A Ucrânia entrará nas profundezas de um inverno vigoroso, é improvável um deslocamento de reservistas ter um impacto sério no campo de batalha até a primavera de 2023, e mesmo assim eles provavelmente serão mal treinados e mal equipados.

Durante analise para a CNN, Mark Hertling, ex-general do Exército dos EUA, disse ter visto em primeira mão como o treinamento russo pode ser ruim durante as visitas ao país, com recursos rudimentares, poucas simulações estratégicas e falta de liderança em todos os sentidos.

Protestos

Manifestantes em grande parte da Rússia foram às ruas para mostrar sua desaprovação à política de “mobilização parcial” anunciada pelo presidente Vladimir Putin na manhã de quarta-feira, que pressionaria 300.000 para o serviço militar.

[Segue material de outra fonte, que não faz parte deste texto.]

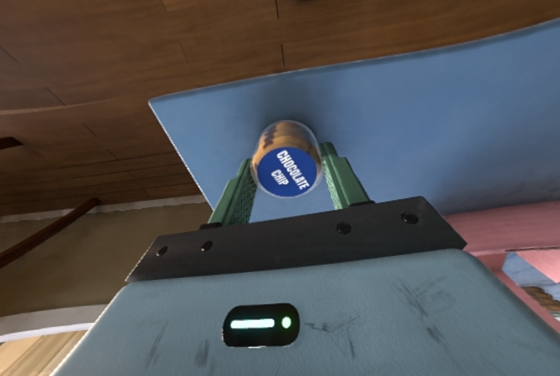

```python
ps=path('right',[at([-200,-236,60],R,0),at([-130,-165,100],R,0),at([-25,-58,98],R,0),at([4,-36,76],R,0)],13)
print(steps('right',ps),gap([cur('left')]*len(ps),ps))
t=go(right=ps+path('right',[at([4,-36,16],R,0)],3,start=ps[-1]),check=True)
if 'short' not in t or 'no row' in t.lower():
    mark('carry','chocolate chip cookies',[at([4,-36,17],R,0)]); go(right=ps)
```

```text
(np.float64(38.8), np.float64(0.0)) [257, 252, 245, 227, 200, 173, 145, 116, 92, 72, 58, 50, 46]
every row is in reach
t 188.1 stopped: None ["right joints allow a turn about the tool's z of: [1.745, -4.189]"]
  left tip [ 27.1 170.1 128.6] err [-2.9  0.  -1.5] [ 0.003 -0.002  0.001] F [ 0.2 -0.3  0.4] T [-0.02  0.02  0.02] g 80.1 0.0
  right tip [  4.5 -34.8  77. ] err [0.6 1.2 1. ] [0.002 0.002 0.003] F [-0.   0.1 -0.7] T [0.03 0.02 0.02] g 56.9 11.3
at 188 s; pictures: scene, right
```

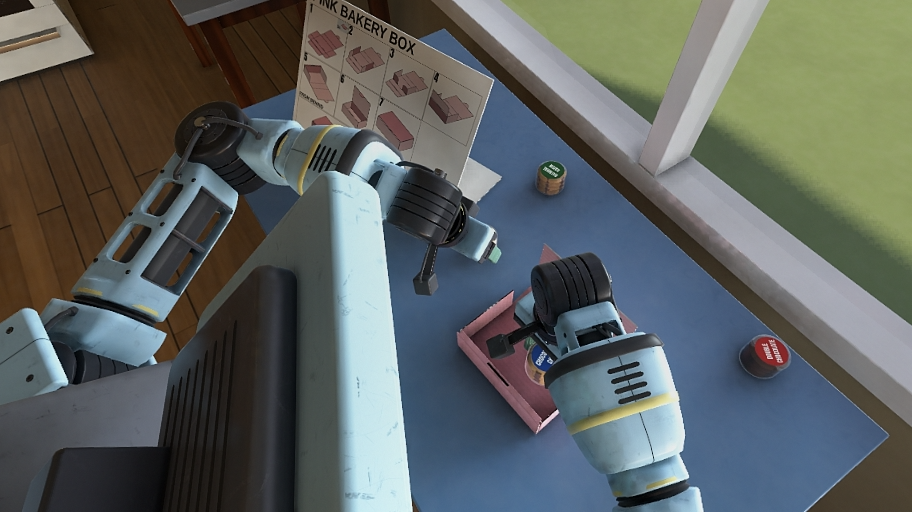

Pelo menos 1.252 pessoas de 38 cidades foram detidas, segundo a OVD-Info, um órgão de defesa dos direitos humanos que monitora a atividade policial.

Em Moscou, centenas de manifestantes se reuniram na Old Arbat, uma conhecida rua de pedestres no centro de Moscou. Eles gritaram “Mandem Putin para as trincheiras!” e “Deixe nossos filhos viverem!” As imagens mostraram a tropa de choque arrastando as pessoas para longe.

Área Militar – Reprodução

O protesto é efetivamente criminalizado na Rússia, onde antes desta semana quase 16.500 pessoas haviam sido detidas por atividades antiguerra, de acordo com a OVD-Info – incluindo o simples ato de um indivíduo estar em um local público segurando um pedaço de papel em branco.

Desde março, é ilegal “divulgar informações falsas” sobre a guerra e “desacreditar o exército russo”.